Kojima: At the age of 20, my company was still two years old but employed too many people, even though I didn’t have much business experience at that time. With our 100 million yen funding ($1 million), I hired 30 people but the company unexpectedly collapsed too soon. Subsequently I found a colleague’s chat post that mentioned ‘I shouldn’t work with this company.”

Fujita: What are the advantages and disadvantages of launching your business when attending school?

Kojima: I had no business experience, so that I couldn’t figure out what was the best approach. I was forced to take a roundabout route and fail repeatedly. I’m still young, so people tend to see me as an immature business person, but in fact this makes me better at feeling people’s pains.

Monetization and business strategies

Fujita to Furukawa: I frequently visit your blog, and I know you’re quite good at writing stories. You, the company’s president, often show up on the web. What is there to gain from that?

Nanapi's CEO Kensuke Furukawa
Nanapi CEO Kensuke Furukawa

Furukawa: If you’re running an internet service, you should be familiar with the space. But on the other hand, it was once pointed out at an important business appointment that I might have too much time to spare. Many employee applicants come to us through my blog. Compared to applicants we find through talent search services, they are highly motivated and bring much benefit to our business.

Fujita: For today’s business owners, your blogging strategy makes sense. Not only to help your hiring efforts, but it may also help you bring your vision and message to employees as well. But what’s your overall strategy behind Nanapi? Are you just focused on growing it without considering monetization? Do you plan to sell it off to other companies?

Furukawa: In order to monetize the service, we need to make it grow. We have 20 million monthly unique users, not yet sufficient for the monetization. In Japan, if you monetize an internet service, it should be among the top 50 sites in the country in terms of internet traffic. Some web media companies have succeeded to monetize, but my interest is in making big stuff.

Coach United's CEO Nobuhiro Ariyasu
Coach United CEO Nobuhiro Ariyasu

Fujita: In my view, Cyta.jp (Coach United’s private lessons portal) is not very ‘Internettish’. How do you feel about it?

Ariyasu: No, our operations are not ‘Internettish’, as you say. For many online service providers, you typically send inquires to consumers to find out if they are satisfied with the customer experience. We actually use mystery shoppers to conduct surveys. In case that we can’t acquire users by e-mail marketing, sometimes even use telephone marketing.

Entrepreneurial culture in Japan

Fujita to Furukawa: Gradually we’re getting a culture where people admire exits. Do you plan to run your business independently without funding? Or are you interested in selling off?

Furukawa: We actually fundraised from Globis Venture Partners. In terms of our business model, our focus is on enlarging our media business. Selling off is a good option. But for now, we’d like to look at buying someone else’s service in order to enlarge our business.

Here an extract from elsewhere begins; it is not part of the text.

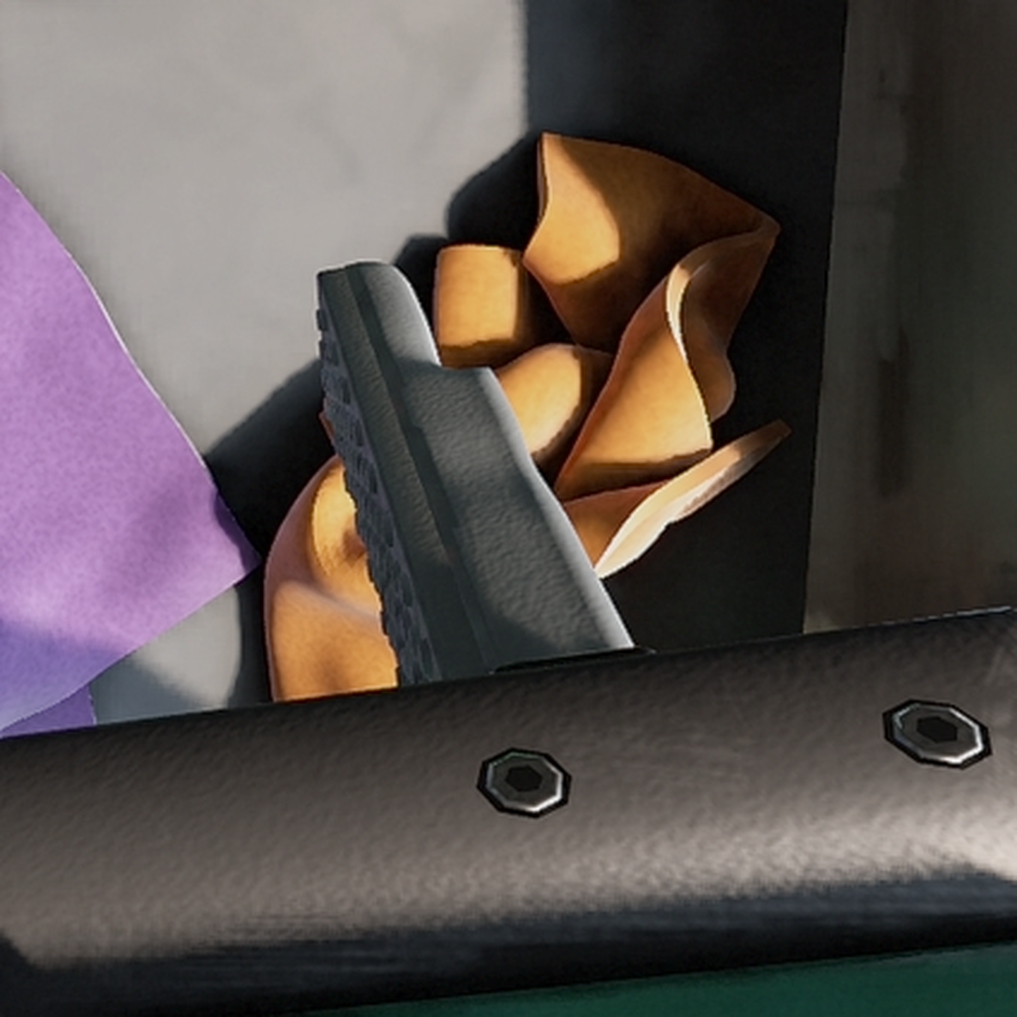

I developed the Nanapi service because I couldn’t find any similar one. In our four-year experience since the launch, I eventually learned that it’s not so promising. Everyone wanted to have it but nobody actually did it, since it’s a bother.

Fujita: In Japan, entrepreneurs are generally not admired much. What do you think about this?

Furukawa: In my understanding, Japan is a country where we can easily launch a startup. We can also receive orders from big companies regardless of the size or maturity of the business. Compared to foreign countries, startup founders in Japan are relatively older, probably because we (generally) prefer to launch a business after getting work experience at a big company. For me, I’ve worked at Recruit for three years, which I think helps me do business more easily. If you are a student, people typically look down on you.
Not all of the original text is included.